I think that Job spells out the fact that my refusal to stop and listen is rooted in fear. To listen and to be open to teaching involves being open to criticism. Now, I should be well accustomed to the benefits of constructive criticism... as a high school English teacher, I often expect my students to listen to my constructive criticism of their work--after all, that's the only way they'll ever improve! Anyone who has ever been a student knows that accepting criticism is an important part of growth. We didn't enter grade one with the ability to write insightful essays and literary criticisms! 
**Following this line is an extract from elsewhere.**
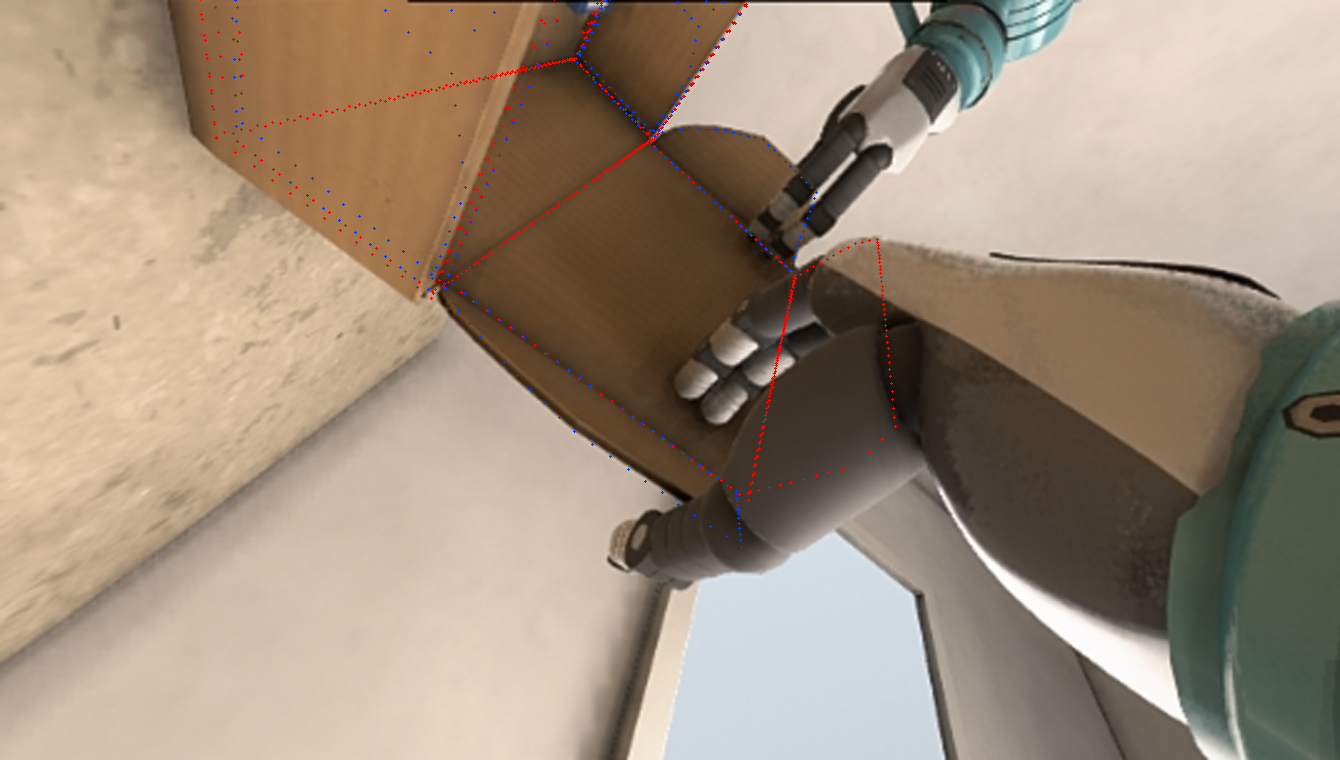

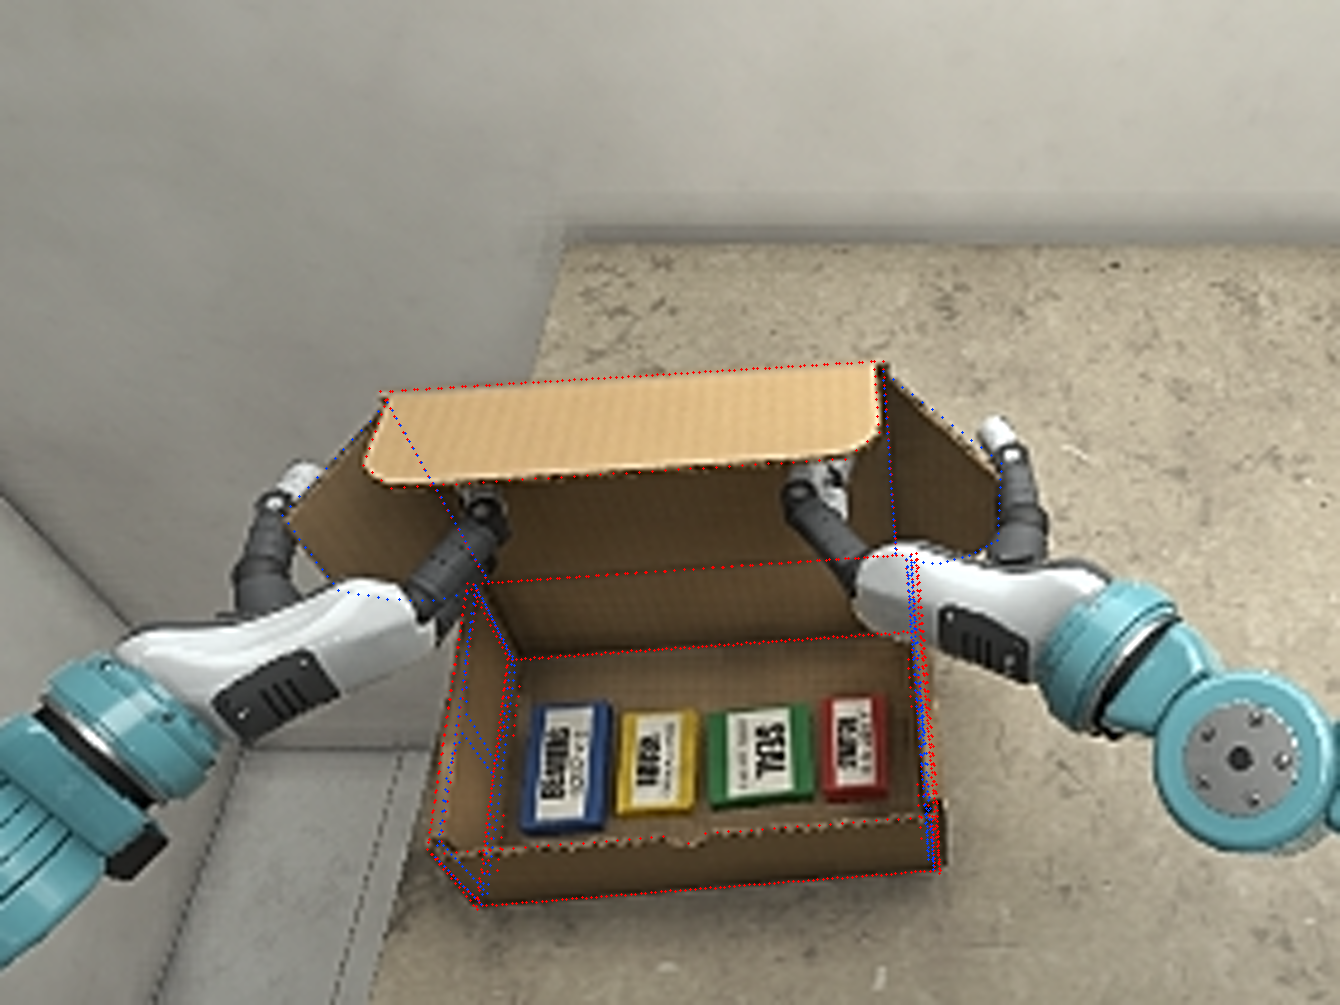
Yet, when the tables are turned and I'm expected to be at the receiving end of criticism from my Heavenly Father, I get antsy. I offer up the cursory request to be taught... only to rush on to the next prayer request. I am afraid of what God will tell me. What faults He'll find and point out to me. 

But ignoring my faults doesn't help me grow. A student can get their essay back and immediately stuff it into their bag without glancing at their mark or the teacher's feedback. Sure, they offered up the request to be "taught" by handing in their essay... but if they refuse to look at their grade and feedback,  they are setting themselves up for stagnation at best and continual failure at worst. 

I don't want to superficially ask my God to teach me while attempting to hide my heart from him and plugging my ears. I want to grow. I'm realizing that growth always involves some growing pains... but I also know that there is no better source of honest, loving criticism than from my Perfect Holy God. 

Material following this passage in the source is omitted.